Major fuckups in the year of 2016?

jim bell jdb10987 at yahoo.com
Thu Dec 29 13:16:47 PST 2016



 From: Razer <g2s at riseup.net>
 On 12/29/2016 01:25 AM, John Newman wrote:
  
 
On Dec 29, 2016, at 2:35 AM, Georgi Guninski <guninski at guninski.com> wrote:
 
  
 >>What are some major fuckups in the year of 2016?
  
 
 >The ridiculous water catastrophe in Flint, Michigan. 
>If you live in Fruitvale, a San Francisco Bay area town, your water is poison. More lead in it than Flint Michigan. 

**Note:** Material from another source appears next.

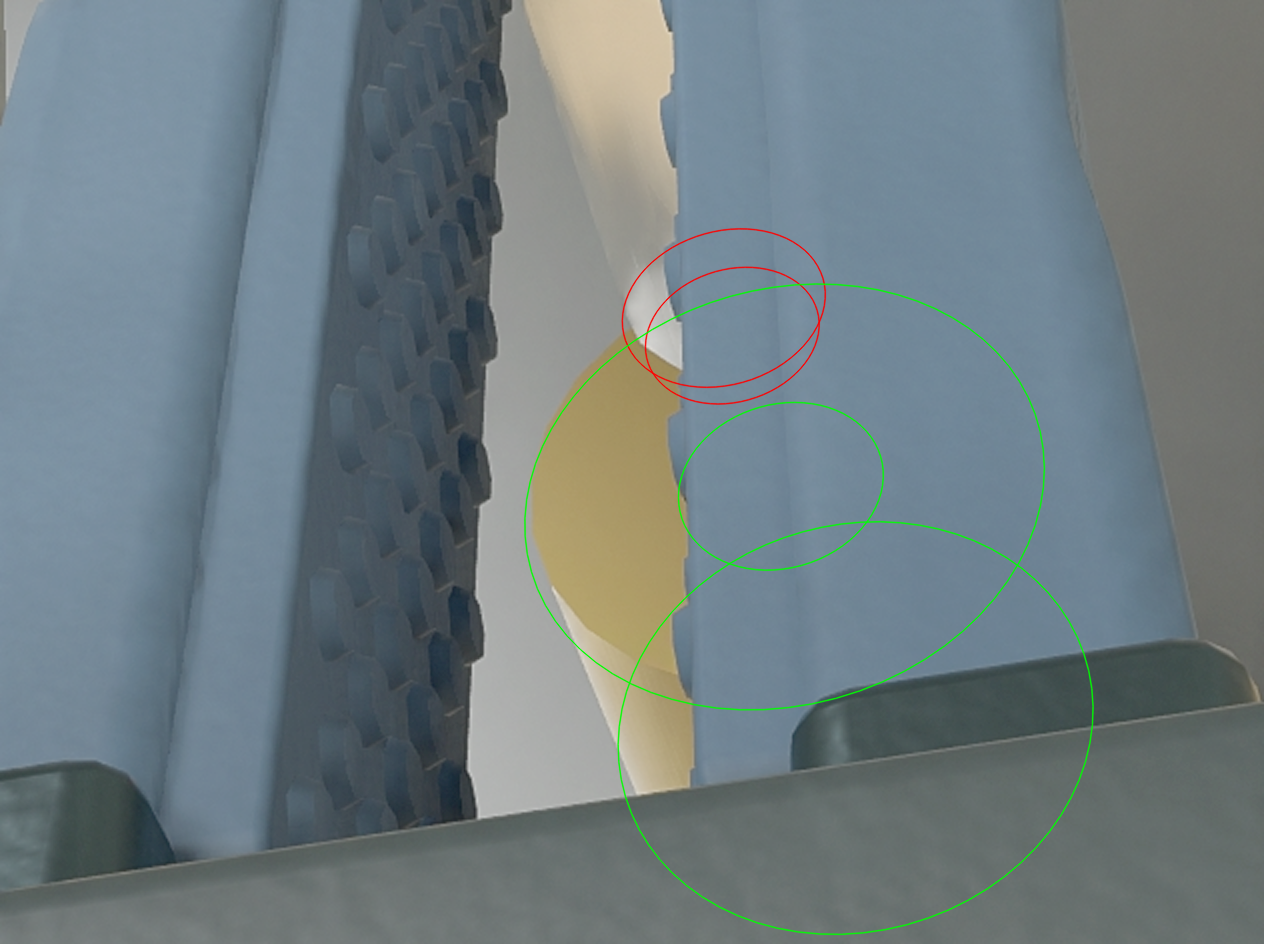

Yes, the Flint episode is "ridiculous".  But the reason is that in shifting to Flint River water from Detroit water, those in charge "forgot" to add about $100/day in pH adjustors and anti-corrosion additives:  Had they done that, there would simply have been no story, nothing for the media to cover.  I think it can be argued (and I argue) that this can only have been explained as a deliberate attempt to sabotage these cost-savings.  The lead involved isn't in the water in the Flint River:  Rather, the lead which becomes the problem is leached from the (old) piping system, including in houses themselves.  "Forget" to add pH adjustors, and the water itself becomes slightly corrosive, so people begin to drink lead from piping that had been around for 50 years without problems.  Fortunately, there have been criminal charges, and there will be charges.  We will all find out why the staff has been sabotaging the water supply system.
>If I recall correctly (and I might be wrong about this) Fruitvale was one of the places early in the Personal Computer boom where the silicon valley kept it's machine shops and filthy filthy wafer fab operations... Before they found out how toxic wafer fab ops were and moved them to third world countries where they could poison people at will.

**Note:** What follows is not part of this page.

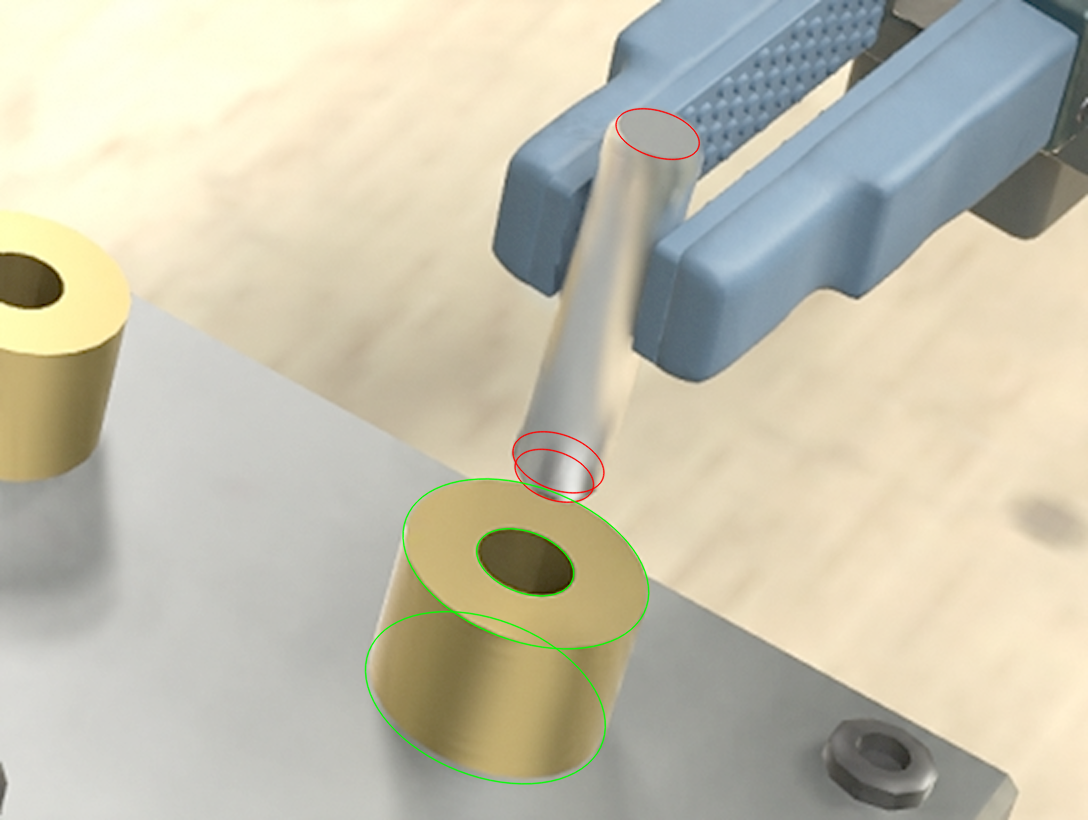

That sounds like nonsense to me.  Wafer fabs employ some of the purest water used in any industrial used.  And they recycle water, because it's actually much cheaper to remove the very small quantities of added contaminants than to start from "new" water, let's say well-water.

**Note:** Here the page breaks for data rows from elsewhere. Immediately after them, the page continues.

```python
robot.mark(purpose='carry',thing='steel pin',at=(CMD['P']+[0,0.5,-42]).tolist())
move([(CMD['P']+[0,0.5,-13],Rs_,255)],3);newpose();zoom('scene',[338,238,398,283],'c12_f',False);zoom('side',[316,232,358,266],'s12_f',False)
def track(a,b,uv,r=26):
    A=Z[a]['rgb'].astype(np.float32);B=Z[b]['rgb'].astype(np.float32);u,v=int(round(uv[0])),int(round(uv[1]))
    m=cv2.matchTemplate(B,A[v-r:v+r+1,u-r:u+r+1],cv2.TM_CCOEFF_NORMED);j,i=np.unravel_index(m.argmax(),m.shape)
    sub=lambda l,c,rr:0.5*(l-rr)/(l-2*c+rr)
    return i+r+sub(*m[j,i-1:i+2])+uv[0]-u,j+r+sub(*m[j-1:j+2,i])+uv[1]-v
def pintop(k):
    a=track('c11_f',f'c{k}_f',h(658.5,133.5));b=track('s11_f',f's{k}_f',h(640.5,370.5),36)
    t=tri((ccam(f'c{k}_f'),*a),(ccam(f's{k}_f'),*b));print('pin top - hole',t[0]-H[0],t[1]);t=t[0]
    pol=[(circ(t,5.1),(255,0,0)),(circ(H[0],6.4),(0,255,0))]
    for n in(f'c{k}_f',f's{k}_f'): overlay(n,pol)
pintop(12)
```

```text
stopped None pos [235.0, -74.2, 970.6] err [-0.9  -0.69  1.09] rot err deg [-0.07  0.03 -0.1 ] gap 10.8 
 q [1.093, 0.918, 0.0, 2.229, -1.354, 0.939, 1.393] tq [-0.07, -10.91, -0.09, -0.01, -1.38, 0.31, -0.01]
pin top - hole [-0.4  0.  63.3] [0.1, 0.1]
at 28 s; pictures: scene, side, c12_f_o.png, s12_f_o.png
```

Further, I am not aware that lead is a component in any operation related to silicon wafers.  It's possible that the soil in this area contains more lead than most areas, but that's not the fault of the wafer fabs.
 
http://www.bizjournals.com/sanfrancisco/news/2016/12/28/east-bay-lead-exposure-fruitvale-oakland.html
You are trying to mislead by using this article.  It doesn't even explain from where the lead comes.